Les participants à la journée d’études sur la protection des données à caractère personnel insistent sur la nécessité de promouvoir une culture juridique numérique pour lutter d’une façon plus efficiente contre la cybercriminalité.
Lors de cette rencontre, qui s’est tenue ce lundi à la Cour d’Alger sous le thème «La protection des données à caractère personnel à la lumière des lois 18/07 et 11/25 : entre nouveautés législatives et enjeux d’application», le président de la Cour d’Alger, Mohamed Bouderbala, soutient que la justice ne se limite plus à statuer sur des litiges traditionnels, mais traite désormais des preuves numériques et des registres électroniques, nécessitant l’approfondissement de la formation spécialisée et le développement d’une culture juridique numérique capable d’assimiler les concepts techniques sans renoncer à la rigueur juridique.
Les crimes liés aux technologies de l’information et de la communication menacent la sécurité des institutions
C’est dans cette optique, précise Mohamed Bouderbala, que cette journée est organisée. «Cet événement traduit une prise de conscience institutionnelle profonde du fait que la protection des données personnelles est au cœur de la protection des droits et des libertés consacrés par la Constitution», indique-t-il, signalant que cette rencontre s’inscrit dans le cadre du programme de formation continue en collaboration avec les organismes et les administrations publics.

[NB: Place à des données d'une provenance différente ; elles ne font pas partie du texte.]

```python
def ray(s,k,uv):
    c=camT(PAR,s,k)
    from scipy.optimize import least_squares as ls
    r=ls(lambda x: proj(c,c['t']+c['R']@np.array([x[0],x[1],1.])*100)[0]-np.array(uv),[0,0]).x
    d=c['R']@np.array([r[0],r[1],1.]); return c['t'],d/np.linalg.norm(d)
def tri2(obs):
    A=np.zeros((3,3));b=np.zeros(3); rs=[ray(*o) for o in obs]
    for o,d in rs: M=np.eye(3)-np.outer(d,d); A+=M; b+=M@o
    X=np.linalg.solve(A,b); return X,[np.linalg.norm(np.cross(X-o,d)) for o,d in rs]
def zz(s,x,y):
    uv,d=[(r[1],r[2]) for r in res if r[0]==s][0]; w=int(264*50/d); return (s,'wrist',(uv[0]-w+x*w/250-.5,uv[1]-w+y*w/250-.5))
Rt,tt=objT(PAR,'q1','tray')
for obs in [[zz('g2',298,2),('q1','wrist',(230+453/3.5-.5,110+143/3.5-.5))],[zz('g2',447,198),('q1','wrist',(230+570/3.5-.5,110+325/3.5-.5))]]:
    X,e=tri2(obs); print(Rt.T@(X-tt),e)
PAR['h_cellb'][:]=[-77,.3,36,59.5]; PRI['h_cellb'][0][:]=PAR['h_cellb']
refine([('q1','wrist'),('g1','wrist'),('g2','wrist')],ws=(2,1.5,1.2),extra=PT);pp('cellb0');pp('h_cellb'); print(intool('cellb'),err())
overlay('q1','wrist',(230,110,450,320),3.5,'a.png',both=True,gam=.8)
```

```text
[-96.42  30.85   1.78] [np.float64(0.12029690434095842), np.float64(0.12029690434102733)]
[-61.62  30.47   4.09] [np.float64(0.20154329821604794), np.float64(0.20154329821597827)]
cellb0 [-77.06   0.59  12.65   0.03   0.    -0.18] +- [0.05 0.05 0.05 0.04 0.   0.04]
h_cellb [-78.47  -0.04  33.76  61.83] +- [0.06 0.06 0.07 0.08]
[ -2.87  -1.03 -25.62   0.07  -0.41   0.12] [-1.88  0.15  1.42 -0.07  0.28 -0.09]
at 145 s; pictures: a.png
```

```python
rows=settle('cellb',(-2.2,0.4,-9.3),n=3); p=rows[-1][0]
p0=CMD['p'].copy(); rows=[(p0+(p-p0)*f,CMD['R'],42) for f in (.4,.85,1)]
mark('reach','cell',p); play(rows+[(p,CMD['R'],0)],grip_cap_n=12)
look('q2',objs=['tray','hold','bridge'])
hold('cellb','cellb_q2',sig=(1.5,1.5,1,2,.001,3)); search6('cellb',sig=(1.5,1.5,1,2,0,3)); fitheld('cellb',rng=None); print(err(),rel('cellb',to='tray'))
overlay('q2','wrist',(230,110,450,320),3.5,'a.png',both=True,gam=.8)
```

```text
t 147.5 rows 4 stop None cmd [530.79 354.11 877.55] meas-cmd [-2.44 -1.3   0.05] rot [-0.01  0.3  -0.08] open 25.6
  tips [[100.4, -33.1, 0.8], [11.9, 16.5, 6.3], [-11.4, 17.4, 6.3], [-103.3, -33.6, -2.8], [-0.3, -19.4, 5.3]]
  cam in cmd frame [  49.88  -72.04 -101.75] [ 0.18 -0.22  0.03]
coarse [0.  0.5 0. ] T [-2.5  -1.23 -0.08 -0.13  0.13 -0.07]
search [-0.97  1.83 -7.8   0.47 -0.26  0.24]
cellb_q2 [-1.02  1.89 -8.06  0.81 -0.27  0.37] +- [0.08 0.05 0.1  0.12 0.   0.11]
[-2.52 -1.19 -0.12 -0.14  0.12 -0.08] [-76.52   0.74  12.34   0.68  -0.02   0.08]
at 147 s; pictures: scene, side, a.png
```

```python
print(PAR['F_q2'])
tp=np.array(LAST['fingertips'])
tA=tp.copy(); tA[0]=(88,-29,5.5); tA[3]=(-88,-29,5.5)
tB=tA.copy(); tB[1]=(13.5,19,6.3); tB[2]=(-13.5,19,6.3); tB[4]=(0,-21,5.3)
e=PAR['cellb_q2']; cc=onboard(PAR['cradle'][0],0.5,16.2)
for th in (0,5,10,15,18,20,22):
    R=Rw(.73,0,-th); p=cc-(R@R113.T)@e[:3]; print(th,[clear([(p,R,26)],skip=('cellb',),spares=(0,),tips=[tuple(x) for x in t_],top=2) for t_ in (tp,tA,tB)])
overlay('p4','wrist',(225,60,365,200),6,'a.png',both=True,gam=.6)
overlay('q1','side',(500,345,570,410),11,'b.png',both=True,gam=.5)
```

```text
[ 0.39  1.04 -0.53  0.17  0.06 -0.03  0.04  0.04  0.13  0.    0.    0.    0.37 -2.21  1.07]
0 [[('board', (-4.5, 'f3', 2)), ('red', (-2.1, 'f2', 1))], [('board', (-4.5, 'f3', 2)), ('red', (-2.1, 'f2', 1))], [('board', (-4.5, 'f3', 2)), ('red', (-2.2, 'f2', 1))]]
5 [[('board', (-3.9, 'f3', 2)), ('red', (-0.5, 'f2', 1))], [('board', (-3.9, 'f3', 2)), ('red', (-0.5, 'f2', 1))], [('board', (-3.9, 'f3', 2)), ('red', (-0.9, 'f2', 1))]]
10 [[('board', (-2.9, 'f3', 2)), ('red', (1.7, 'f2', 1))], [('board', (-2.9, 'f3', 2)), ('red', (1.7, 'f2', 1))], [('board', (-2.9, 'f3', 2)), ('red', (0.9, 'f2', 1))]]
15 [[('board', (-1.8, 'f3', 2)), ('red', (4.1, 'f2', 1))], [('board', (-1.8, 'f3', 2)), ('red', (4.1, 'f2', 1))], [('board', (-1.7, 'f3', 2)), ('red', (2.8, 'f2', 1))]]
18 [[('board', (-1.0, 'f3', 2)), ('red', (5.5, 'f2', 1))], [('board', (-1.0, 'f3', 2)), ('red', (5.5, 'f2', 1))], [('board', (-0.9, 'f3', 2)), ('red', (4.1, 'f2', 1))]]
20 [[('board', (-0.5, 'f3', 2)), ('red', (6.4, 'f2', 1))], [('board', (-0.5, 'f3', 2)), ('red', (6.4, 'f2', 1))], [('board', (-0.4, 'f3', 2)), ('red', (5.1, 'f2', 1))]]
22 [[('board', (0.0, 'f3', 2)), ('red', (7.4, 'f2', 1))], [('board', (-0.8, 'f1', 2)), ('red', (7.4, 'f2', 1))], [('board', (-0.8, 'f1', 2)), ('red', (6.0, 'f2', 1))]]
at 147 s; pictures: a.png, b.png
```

Après avoir souligné l’importance de l’efficience dans la lutte contre la criminalité numérique et dans la garantie des droits fondamentaux des individus, Bouderbala réaffirme la volonté du pouvoir judiciaire d’être à l’avant-garde des instances qui encadrent la bonne application des textes, en s’appuyant sur la consécration d’un contrôle juridique effectif des mesures de collecte de données numériques et du respect du principe de proportionnalité entre ces mesures et l’objectif visé.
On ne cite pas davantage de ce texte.